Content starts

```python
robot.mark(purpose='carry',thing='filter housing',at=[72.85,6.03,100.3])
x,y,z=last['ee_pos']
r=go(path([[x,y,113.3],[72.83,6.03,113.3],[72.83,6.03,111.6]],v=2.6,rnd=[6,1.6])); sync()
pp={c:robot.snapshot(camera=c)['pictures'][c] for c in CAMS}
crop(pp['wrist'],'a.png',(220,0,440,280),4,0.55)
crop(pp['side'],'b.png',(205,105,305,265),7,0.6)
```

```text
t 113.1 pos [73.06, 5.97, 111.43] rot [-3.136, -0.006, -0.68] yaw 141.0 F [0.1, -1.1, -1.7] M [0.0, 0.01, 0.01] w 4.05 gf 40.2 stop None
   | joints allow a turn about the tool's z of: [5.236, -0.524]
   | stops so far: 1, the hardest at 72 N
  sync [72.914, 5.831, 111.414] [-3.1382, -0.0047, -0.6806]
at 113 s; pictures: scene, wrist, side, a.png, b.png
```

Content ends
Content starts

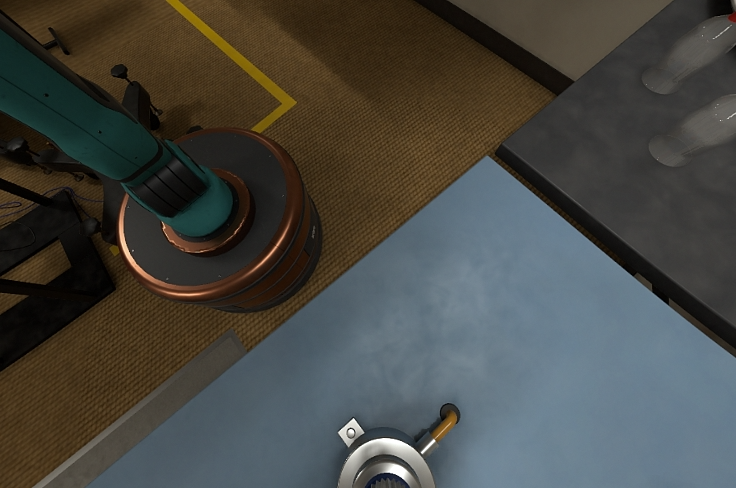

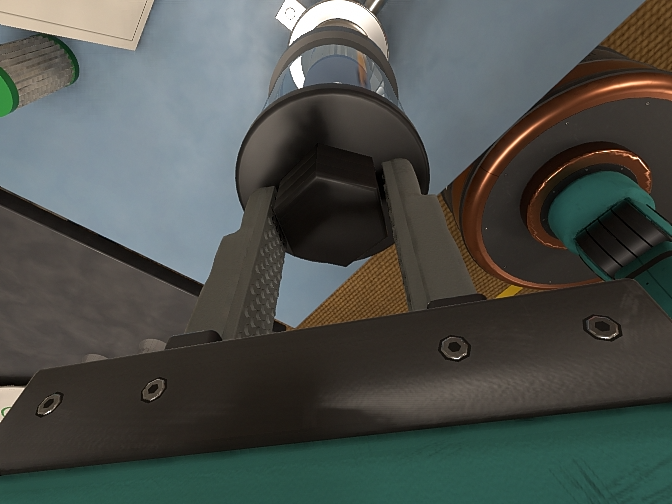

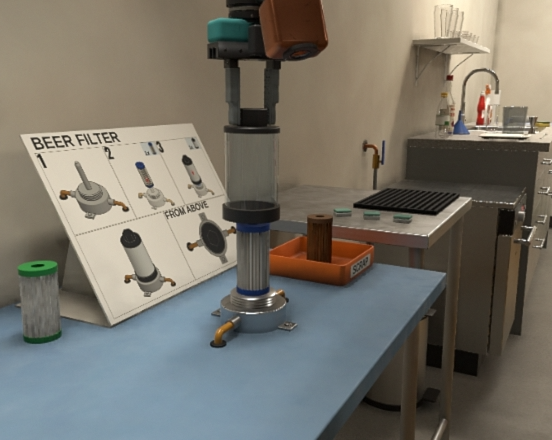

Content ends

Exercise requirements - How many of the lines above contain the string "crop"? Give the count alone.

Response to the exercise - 2